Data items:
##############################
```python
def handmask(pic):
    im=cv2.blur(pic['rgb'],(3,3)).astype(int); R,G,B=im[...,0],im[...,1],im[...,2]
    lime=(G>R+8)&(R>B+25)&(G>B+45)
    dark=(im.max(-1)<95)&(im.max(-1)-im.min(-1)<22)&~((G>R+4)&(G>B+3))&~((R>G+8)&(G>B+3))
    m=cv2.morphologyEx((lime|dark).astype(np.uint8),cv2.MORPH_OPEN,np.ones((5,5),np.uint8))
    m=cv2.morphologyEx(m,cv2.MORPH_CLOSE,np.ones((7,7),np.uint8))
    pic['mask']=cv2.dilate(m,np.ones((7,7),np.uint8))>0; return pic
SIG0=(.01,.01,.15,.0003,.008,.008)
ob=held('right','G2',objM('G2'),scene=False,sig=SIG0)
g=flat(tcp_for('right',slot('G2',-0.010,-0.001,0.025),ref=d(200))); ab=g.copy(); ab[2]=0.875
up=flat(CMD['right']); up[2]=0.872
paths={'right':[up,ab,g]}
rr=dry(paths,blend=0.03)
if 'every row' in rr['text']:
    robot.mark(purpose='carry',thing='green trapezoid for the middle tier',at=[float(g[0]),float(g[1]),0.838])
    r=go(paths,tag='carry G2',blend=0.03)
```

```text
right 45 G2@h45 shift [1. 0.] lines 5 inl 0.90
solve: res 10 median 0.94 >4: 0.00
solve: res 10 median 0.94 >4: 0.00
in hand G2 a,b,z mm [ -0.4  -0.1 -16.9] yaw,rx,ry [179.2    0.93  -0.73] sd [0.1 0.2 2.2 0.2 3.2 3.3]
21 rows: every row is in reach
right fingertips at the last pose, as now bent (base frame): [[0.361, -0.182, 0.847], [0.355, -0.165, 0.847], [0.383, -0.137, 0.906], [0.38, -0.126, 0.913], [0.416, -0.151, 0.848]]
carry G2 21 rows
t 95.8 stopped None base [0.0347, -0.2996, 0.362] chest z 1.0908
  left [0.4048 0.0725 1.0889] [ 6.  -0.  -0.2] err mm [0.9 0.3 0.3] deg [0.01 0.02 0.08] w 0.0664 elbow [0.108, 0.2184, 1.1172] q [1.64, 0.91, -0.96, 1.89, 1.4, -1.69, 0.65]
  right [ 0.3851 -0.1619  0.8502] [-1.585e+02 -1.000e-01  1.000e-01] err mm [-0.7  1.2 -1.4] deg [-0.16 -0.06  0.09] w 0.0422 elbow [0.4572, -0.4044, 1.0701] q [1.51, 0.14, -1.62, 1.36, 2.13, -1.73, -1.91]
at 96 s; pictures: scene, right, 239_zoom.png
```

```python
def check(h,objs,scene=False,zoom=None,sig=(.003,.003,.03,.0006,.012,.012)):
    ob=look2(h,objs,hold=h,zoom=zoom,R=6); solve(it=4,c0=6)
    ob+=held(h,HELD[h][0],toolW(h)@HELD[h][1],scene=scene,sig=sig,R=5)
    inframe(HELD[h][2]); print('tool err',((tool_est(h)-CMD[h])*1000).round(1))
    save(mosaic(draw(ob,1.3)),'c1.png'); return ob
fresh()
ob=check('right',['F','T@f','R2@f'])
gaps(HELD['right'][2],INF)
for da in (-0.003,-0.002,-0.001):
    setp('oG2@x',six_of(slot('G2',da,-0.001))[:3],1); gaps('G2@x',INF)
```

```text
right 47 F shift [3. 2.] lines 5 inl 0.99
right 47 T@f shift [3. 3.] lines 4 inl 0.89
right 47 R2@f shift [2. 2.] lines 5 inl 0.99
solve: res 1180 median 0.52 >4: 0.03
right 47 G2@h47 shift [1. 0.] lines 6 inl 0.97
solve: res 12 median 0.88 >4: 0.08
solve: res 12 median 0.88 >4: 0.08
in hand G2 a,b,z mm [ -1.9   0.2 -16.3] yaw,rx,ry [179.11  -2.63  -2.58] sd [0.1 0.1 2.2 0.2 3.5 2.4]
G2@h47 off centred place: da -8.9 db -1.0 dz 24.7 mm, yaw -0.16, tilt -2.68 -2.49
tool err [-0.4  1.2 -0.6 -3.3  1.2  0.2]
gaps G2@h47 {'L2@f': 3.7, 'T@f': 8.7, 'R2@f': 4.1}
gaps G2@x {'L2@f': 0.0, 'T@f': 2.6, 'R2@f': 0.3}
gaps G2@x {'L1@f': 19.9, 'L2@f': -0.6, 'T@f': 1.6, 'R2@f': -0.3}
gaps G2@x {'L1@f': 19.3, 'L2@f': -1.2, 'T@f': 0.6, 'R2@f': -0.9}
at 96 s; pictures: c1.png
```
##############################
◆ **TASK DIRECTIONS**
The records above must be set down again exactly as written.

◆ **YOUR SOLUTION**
```python
def handmask(pic):
    im=cv2.blur(pic['rgb'],(3,3)).astype(int); R,G,B=im[...,0],im[...,1],im[...,2]
    lime=(G>R+8)&(R>B+25)&(G>B+45)
    dark=(im.max(-1)<95)&(im.max(-1)-im.min(-1)<22)&~((G>R+4)&(G>B+3))&~((R>G+8)&(G>B+3))
    m=cv2.morphologyEx((lime|dark).astype(np.uint8),cv2.MORPH_OPEN,np.ones((5,5),np.uint8))
    m=cv2.morphologyEx(m,cv2.MORPH_CLOSE,np.ones((7,7),np.uint8))
    pic['mask']=cv2.dilate(m,np.ones((7,7),np.uint8))>0; return pic
SIG0=(.01,.01,.15,.0003,.008,.008)
ob=held('right','G2',objM('G2'),scene=False,sig=SIG0)
g=flat(tcp_for('right',slot('G2',-0.010,-0.001,0.025),ref=d(200))); ab=g.copy(); ab[2]=0.875
up=flat(CMD['right']); up[2]=0.872
paths={'right':[up,ab,g]}
rr=dry(paths,blend=0.03)
if 'every row' in rr['text']:
    robot.mark(purpose='carry',thing='green trapezoid for the middle tier',at=[float(g[0]),float(g[1]),0.838])
    r=go(paths,tag='carry G2',blend=0.03)
```

```text
right 45 G2@h45 shift [1. 0.] lines 5 inl 0.90
solve: res 10 median 0.94 >4: 0.00
solve: res 10 median 0.94 >4: 0.00
in hand G2 a,b,z mm [ -0.4  -0.1 -16.9] yaw,rx,ry [179.2    0.93  -0.73] sd [0.1 0.2 2.2 0.2 3.2 3.3]
21 rows: every row is in reach
right fingertips at the last pose, as now bent (base frame): [[0.361, -0.182, 0.847], [0.355, -0.165, 0.847], [0.383, -0.137, 0.906], [0.38, -0.126, 0.913], [0.416, -0.151, 0.848]]
carry G2 21 rows
t 95.8 stopped None base [0.0347, -0.2996, 0.362] chest z 1.0908
  left [0.4048 0.0725 1.0889] [ 6.  -0.  -0.2] err mm [0.9 0.3 0.3] deg [0.01 0.02 0.08] w 0.0664 elbow [0.108, 0.2184, 1.1172] q [1.64, 0.91, -0.96, 1.89, 1.4, -1.69, 0.65]
  right [ 0.3851 -0.1619  0.8502] [-1.585e+02 -1.000e-01  1.000e-01] err mm [-0.7  1.2 -1.4] deg [-0.16 -0.06  0.09] w 0.0422 elbow [0.4572, -0.4044, 1.0701] q [1.51, 0.14, -1.62, 1.36, 2.13, -1.73, -1.91]
at 96 s; pictures: scene, right, 239_zoom.png
```

```python
def check(h,objs,scene=False,zoom=None,sig=(.003,.003,.03,.0006,.012,.012)):
    ob=look2(h,objs,hold=h,zoom=zoom,R=6); solve(it=4,c0=6)
    ob+=held(h,HELD[h][0],toolW(h)@HELD[h][1],scene=scene,sig=sig,R=5)
    inframe(HELD[h][2]); print('tool err',((tool_est(h)-CMD[h])*1000).round(1))
    save(mosaic(draw(ob,1.3)),'c1.png'); return ob
fresh()
ob=check('right',['F','T@f','R2@f'])
gaps(HELD['right'][2],INF)
for da in (-0.003,-0.002,-0.001):
    setp('oG2@x',six_of(slot('G2',da,-0.001))[:3],1); gaps('G2@x',INF)
```

```text
right 47 F shift [3. 2.] lines 5 inl 0.99
right 47 T@f shift [3. 3.] lines 4 inl 0.89
right 47 R2@f shift [2. 2.] lines 5 inl 0.99
solve: res 1180 median 0.52 >4: 0.03
right 47 G2@h47 shift [1. 0.] lines 6 inl 0.97
solve: res 12 median 0.88 >4: 0.08
solve: res 12 median 0.88 >4: 0.08
in hand G2 a,b,z mm [ -1.9   0.2 -16.3] yaw,rx,ry [179.11  -2.63  -2.58] sd [0.1 0.1 2.2 0.2 3.5 2.4]
G2@h47 off centred place: da -8.9 db -1.0 dz 24.7 mm, yaw -0.16, tilt -2.68 -2.49
tool err [-0.4  1.2 -0.6 -3.3  1.2  0.2]
gaps G2@h47 {'L2@f': 3.7, 'T@f': 8.7, 'R2@f': 4.1}
gaps G2@x {'L2@f': 0.0, 'T@f': 2.6, 'R2@f': 0.3}
gaps G2@x {'L1@f': 19.9, 'L2@f': -0.6, 'T@f': 1.6, 'R2@f': -0.3}
gaps G2@x {'L1@f': 19.3, 'L2@f': -1.2, 'T@f': 0.6, 'R2@f': -0.9}
at 96 s; pictures: c1.png
```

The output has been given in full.